In baseball, over a decade and a half after the beginning of baseball’s information age, our innovations are all generally starting to follow the same recipe: acquire new information, analyze the information, find what has thus been improperly valued, and adjust process and valuations accordingly. Again, there is nothing wrong with finding these improvements; in fact, they are crucial for sustaining short-term success. The idea here, though, is to also be searching for something more and to do so we need to be able to escape the lens of operational feasibility.

Learning by Doing

Design thinking involves experimentation, prototyping, and iteration in order produce solutions and innovations. While we looked at how baseball teams might be using prototyping or related concepts already, many businesses and their processes are not structured to allow for learning by doing. Rather, these organizations are structured to go directly from analysis to solution to planning to implementation. This approach makes it easy to leave assumptions unchecked and to overlook different perspectives and user experiences. Brown notes,

“The only safe way to do that is to do something that somebody has done before, which by definition is incremental. One of my concerns with the output coming from the management consulting world is not they don’t do great work, they do, but the nature of the way they work tends to mean (the output) has to be incremental because they have to prove something is going to work before they do it. Therefore they revert to the same things somewhere else; we then see these repeating strategies that get implemented time and time again whether or not they are necessarily the best solution.”

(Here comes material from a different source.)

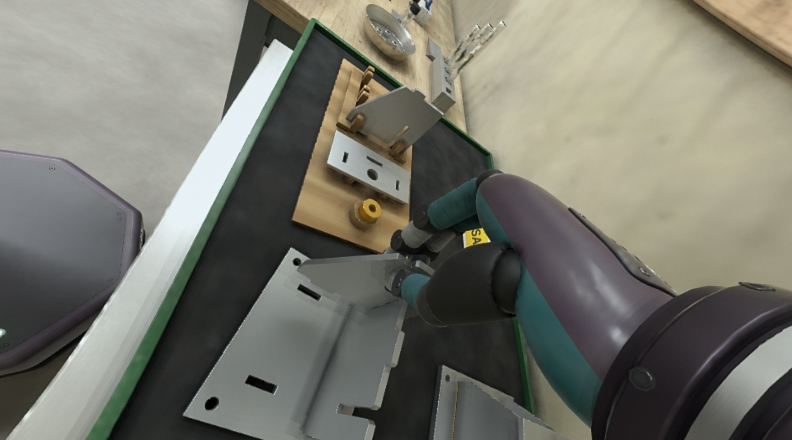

Conversely, allowing for the "learning by doing" phase provides a space for small, acceptable, useful failures. A safe space for failure is hugely important because breakthrough innovation almost never happens without some failure along the way.

Baseball, at least for the players, is a game of learning by doing. Learning a new pitch, mechanics, position, or mindset all involve experimentation, feel, and everything else that goes along with learning by doing. But while the failure that is inherent in the game itself is tolerated, it is unclear that failure in experimentation is tolerated. What is clear, however, is that organizations that tend to extend shorter leashes to their front offices and managers (Marlins, Diamondbacks, Mariners) tend to show the least amount of experimentation and innovation. Now, it is tough to tell which is the figurative chicken or egg, but it does seem reasonable (and this is certainly not an original thought) that innovation will be stifled the more experimentation is frowned upon by ownership.

Collaboration

Another way design thinking promotes innovation is through collaboration between multiple disciplines. Kotchka, discussing the benefits of design, said,

“What I like about design thinking, is that it’s really about taking your talents and maximizes what they can do (from an idea creation perspective). In a business, everyone has great ideas, but when you’re in a system, it’s hard to get any of those ideas out. Because it’s multi-disciplinary, it gets the different disciplines talking, all working toward the same end goal and encourages people to really think differently by getting them to think about the end users.”

In baseball, ideas regarding innovation tend to start in the front office and flow downstream. As mentioned in yesterday’s article, teams are not just sending down ideas and hoping they stick; they are asking for feedback too. What Kotchka is discussing, though, is not just involving coaches and players for feedback for the purposes of implementation, but rather involving more parties in the idea creation process. A.J. Hinch offered a sentiment that is consistent with Kotchka’s, noting, “it isn't about where the information comes from (players, staff, front office) as long as the premise is that it helps them become better players.”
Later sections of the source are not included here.